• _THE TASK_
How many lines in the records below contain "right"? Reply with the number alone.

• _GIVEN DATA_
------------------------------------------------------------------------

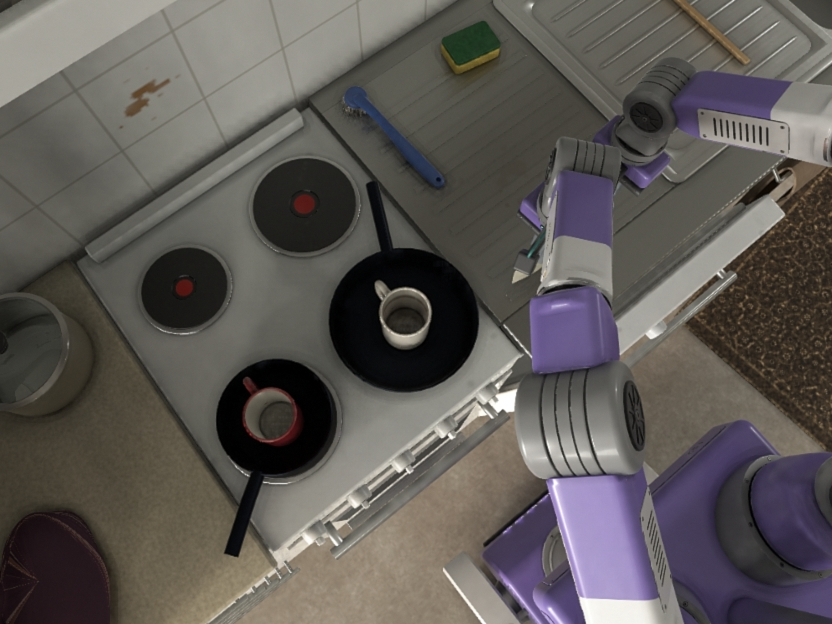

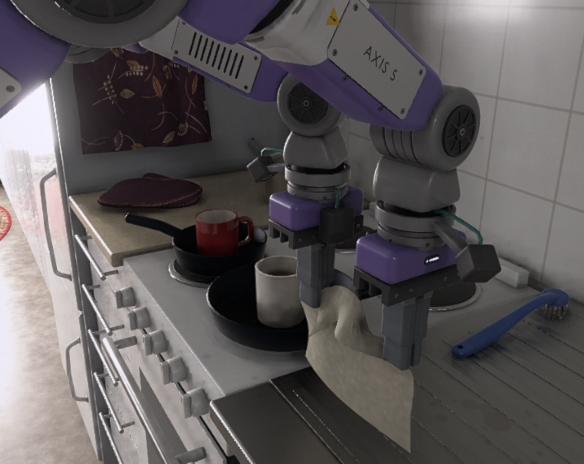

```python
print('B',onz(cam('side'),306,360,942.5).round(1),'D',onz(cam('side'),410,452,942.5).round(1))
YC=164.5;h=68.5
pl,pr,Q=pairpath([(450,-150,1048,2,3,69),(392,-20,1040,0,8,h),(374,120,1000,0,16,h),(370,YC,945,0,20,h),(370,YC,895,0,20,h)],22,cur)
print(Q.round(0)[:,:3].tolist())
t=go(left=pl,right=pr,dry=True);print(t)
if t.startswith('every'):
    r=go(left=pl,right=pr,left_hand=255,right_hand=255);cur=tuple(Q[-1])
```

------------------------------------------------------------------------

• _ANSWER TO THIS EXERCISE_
2